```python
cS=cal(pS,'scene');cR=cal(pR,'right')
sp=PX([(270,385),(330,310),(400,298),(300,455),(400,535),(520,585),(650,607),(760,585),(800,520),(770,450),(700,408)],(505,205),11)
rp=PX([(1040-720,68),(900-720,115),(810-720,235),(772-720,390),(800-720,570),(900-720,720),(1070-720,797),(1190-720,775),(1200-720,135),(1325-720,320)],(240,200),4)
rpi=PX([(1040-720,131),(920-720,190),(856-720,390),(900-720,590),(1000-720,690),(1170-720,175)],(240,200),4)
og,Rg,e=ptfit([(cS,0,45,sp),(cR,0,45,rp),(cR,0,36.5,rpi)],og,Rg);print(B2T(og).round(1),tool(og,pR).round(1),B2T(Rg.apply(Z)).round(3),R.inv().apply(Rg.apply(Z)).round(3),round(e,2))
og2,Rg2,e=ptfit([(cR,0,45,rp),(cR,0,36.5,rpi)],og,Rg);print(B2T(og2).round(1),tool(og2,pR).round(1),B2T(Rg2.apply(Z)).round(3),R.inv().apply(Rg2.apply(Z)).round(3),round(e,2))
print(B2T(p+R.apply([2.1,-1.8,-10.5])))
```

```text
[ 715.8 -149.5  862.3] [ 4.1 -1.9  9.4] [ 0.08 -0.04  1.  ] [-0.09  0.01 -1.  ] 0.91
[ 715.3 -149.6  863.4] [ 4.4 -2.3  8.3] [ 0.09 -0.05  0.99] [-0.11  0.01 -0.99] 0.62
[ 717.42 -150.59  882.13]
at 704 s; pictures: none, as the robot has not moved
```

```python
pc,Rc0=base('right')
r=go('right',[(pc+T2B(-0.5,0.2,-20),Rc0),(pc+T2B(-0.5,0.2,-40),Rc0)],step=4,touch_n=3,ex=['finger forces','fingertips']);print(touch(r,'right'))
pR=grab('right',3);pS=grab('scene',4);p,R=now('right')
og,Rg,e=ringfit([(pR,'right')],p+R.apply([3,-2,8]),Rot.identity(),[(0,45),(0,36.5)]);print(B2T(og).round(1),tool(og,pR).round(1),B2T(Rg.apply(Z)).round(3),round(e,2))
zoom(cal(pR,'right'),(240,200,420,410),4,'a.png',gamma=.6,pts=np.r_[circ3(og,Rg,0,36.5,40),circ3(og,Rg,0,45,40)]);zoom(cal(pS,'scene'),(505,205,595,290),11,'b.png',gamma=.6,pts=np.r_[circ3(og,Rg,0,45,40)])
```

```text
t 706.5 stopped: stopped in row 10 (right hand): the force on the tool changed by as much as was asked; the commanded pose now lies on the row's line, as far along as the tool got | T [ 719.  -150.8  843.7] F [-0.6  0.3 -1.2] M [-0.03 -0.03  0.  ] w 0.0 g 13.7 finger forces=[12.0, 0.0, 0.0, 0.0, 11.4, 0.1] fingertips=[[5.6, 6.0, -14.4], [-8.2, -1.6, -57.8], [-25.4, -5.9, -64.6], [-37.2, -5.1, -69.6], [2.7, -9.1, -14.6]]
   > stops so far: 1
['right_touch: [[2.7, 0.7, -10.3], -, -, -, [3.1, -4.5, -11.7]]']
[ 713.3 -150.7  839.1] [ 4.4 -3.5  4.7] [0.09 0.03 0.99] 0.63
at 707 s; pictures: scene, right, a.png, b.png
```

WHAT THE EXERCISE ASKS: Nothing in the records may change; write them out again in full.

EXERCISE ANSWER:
```python
cS=cal(pS,'scene');cR=cal(pR,'right')
sp=PX([(270,385),(330,310),(400,298),(300,455),(400,535),(520,585),(650,607),(760,585),(800,520),(770,450),(700,408)],(505,205),11)
rp=PX([(1040-720,68),(900-720,115),(810-720,235),(772-720,390),(800-720,570),(900-720,720),(1070-720,797),(1190-720,775),(1200-720,135),(1325-720,320)],(240,200),4)
rpi=PX([(1040-720,131),(920-720,190),(856-720,390),(900-720,590),(1000-720,690),(1170-720,175)],(240,200),4)
og,Rg,e=ptfit([(cS,0,45,sp),(cR,0,45,rp),(cR,0,36.5,rpi)],og,Rg);print(B2T(og).round(1),tool(og,pR).round(1),B2T(Rg.apply(Z)).round(3),R.inv().apply(Rg.apply(Z)).round(3),round(e,2))
og2,Rg2,e=ptfit([(cR,0,45,rp),(cR,0,36.5,rpi)],og,Rg);print(B2T(og2).round(1),tool(og2,pR).round(1),B2T(Rg2.apply(Z)).round(3),R.inv().apply(Rg2.apply(Z)).round(3),round(e,2))
print(B2T(p+R.apply([2.1,-1.8,-10.5])))
```

```text
[ 715.8 -149.5  862.3] [ 4.1 -1.9  9.4] [ 0.08 -0.04  1.  ] [-0.09  0.01 -1.  ] 0.91
[ 715.3 -149.6  863.4] [ 4.4 -2.3  8.3] [ 0.09 -0.05  0.99] [-0.11  0.01 -0.99] 0.62
[ 717.42 -150.59  882.13]
at 704 s; pictures: none, as the robot has not moved
```

```python
pc,Rc0=base('right')
r=go('right',[(pc+T2B(-0.5,0.2,-20),Rc0),(pc+T2B(-0.5,0.2,-40),Rc0)],step=4,touch_n=3,ex=['finger forces','fingertips']);print(touch(r,'right'))
pR=grab('right',3);pS=grab('scene',4);p,R=now('right')
og,Rg,e=ringfit([(pR,'right')],p+R.apply([3,-2,8]),Rot.identity(),[(0,45),(0,36.5)]);print(B2T(og).round(1),tool(og,pR).round(1),B2T(Rg.apply(Z)).round(3),round(e,2))
zoom(cal(pR,'right'),(240,200,420,410),4,'a.png',gamma=.6,pts=np.r_[circ3(og,Rg,0,36.5,40),circ3(og,Rg,0,45,40)]);zoom(cal(pS,'scene'),(505,205,595,290),11,'b.png',gamma=.6,pts=np.r_[circ3(og,Rg,0,45,40)])
```

```text
t 706.5 stopped: stopped in row 10 (right hand): the force on the tool changed by as much as was asked; the commanded pose now lies on the row's line, as far along as the tool got | T [ 719.  -150.8  843.7] F [-0.6  0.3 -1.2] M [-0.03 -0.03  0.  ] w 0.0 g 13.7 finger forces=[12.0, 0.0, 0.0, 0.0, 11.4, 0.1] fingertips=[[5.6, 6.0, -14.4], [-8.2, -1.6, -57.8], [-25.4, -5.9, -64.6], [-37.2, -5.1, -69.6], [2.7, -9.1, -14.6]]
   > stops so far: 1
['right_touch: [[2.7, 0.7, -10.3], -, -, -, [3.1, -4.5, -11.7]]']
[ 713.3 -150.7  839.1] [ 4.4 -3.5  4.7] [0.09 0.03 0.99] 0.63
at 707 s; pictures: scene, right, a.png, b.png
```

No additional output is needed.